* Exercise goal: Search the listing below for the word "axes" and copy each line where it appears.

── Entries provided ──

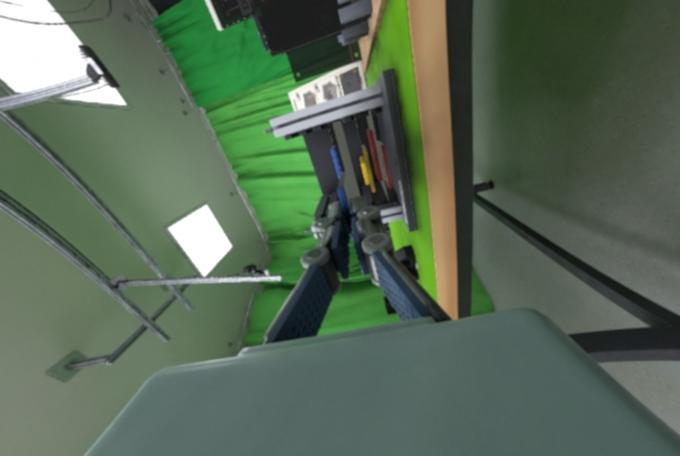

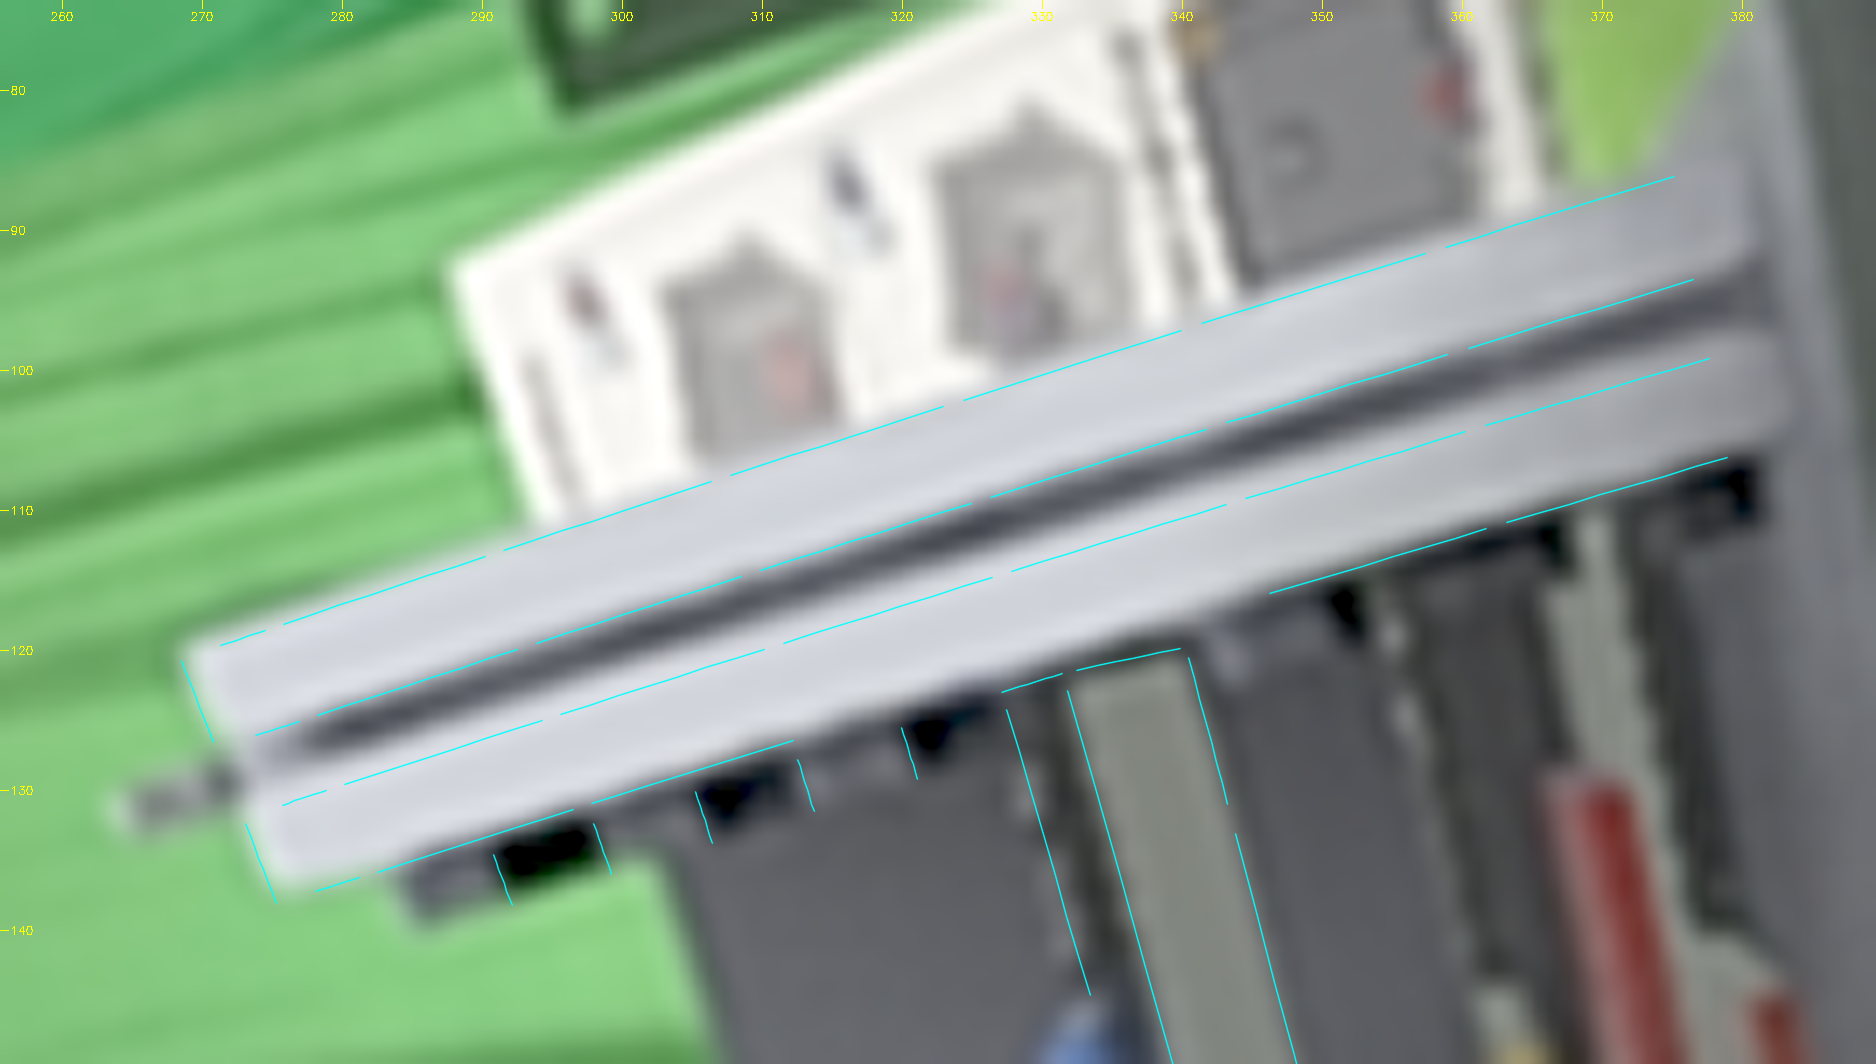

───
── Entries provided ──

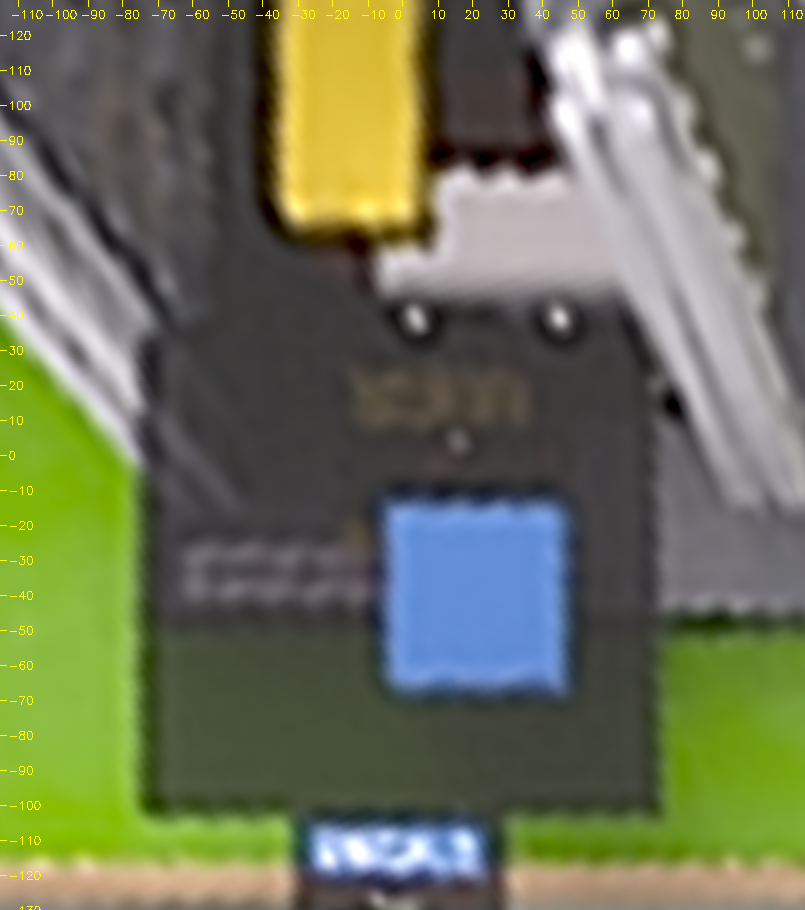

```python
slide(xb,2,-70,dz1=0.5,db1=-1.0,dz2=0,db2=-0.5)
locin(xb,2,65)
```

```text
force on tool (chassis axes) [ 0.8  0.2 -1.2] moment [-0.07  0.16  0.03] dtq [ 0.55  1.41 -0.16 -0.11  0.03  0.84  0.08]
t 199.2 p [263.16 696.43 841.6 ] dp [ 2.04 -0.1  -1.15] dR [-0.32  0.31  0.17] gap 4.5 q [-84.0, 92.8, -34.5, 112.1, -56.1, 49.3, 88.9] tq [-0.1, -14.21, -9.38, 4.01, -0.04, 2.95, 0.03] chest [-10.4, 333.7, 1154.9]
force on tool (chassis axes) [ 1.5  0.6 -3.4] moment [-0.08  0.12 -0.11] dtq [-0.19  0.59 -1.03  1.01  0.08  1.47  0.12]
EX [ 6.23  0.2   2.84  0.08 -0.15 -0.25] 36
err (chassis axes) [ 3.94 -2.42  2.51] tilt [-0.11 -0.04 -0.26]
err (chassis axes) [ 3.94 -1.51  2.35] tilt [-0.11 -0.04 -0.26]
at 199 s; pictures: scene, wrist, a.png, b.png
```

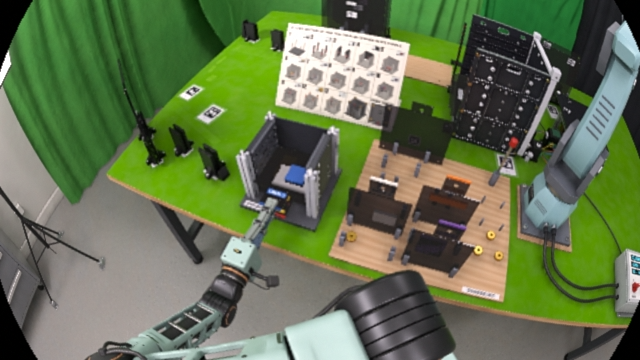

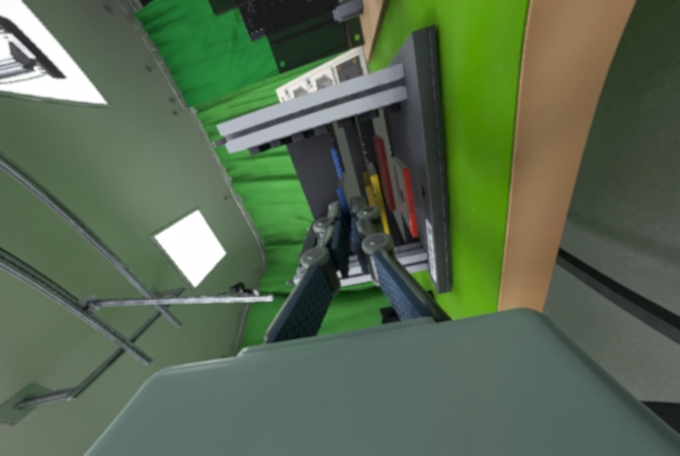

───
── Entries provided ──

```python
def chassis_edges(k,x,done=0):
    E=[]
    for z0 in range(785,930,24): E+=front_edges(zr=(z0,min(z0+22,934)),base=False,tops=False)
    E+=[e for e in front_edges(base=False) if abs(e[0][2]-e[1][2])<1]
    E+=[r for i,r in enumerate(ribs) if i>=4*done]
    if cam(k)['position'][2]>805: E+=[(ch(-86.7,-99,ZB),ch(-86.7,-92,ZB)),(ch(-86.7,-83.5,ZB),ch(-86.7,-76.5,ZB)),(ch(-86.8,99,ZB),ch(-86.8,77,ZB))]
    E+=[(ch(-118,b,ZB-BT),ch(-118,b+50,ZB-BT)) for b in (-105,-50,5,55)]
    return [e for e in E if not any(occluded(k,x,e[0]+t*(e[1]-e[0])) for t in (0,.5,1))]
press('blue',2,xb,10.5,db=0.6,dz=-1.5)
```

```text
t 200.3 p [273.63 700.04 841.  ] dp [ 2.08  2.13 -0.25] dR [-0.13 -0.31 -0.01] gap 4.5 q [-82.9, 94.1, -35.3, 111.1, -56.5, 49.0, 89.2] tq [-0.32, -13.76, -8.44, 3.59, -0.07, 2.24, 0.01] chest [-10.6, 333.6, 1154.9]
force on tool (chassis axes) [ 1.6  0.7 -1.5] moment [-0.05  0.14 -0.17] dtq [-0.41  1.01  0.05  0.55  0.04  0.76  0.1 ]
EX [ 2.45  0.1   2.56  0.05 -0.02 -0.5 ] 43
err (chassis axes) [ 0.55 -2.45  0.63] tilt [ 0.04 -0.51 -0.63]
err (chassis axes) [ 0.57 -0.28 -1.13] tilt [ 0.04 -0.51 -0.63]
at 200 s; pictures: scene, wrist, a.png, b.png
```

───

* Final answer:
force on tool (chassis axes) [ 0.8  0.2 -1.2] moment [-0.07  0.16  0.03] dtq [ 0.55  1.41 -0.16 -0.11  0.03  0.84  0.08]
force on tool (chassis axes) [ 1.5  0.6 -3.4] moment [-0.08  0.12 -0.11] dtq [-0.19  0.59 -1.03  1.01  0.08  1.47  0.12]
err (chassis axes) [ 3.94 -2.42  2.51] tilt [-0.11 -0.04 -0.26]
err (chassis axes) [ 3.94 -1.51  2.35] tilt [-0.11 -0.04 -0.26]
force on tool (chassis axes) [ 1.6  0.7 -1.5] moment [-0.05  0.14 -0.17] dtq [-0.41  1.01  0.05  0.55  0.04  0.76  0.1 ]
err (chassis axes) [ 0.55 -2.45  0.63] tilt [ 0.04 -0.51 -0.63]
err (chassis axes) [ 0.57 -0.28 -1.13] tilt [ 0.04 -0.51 -0.63]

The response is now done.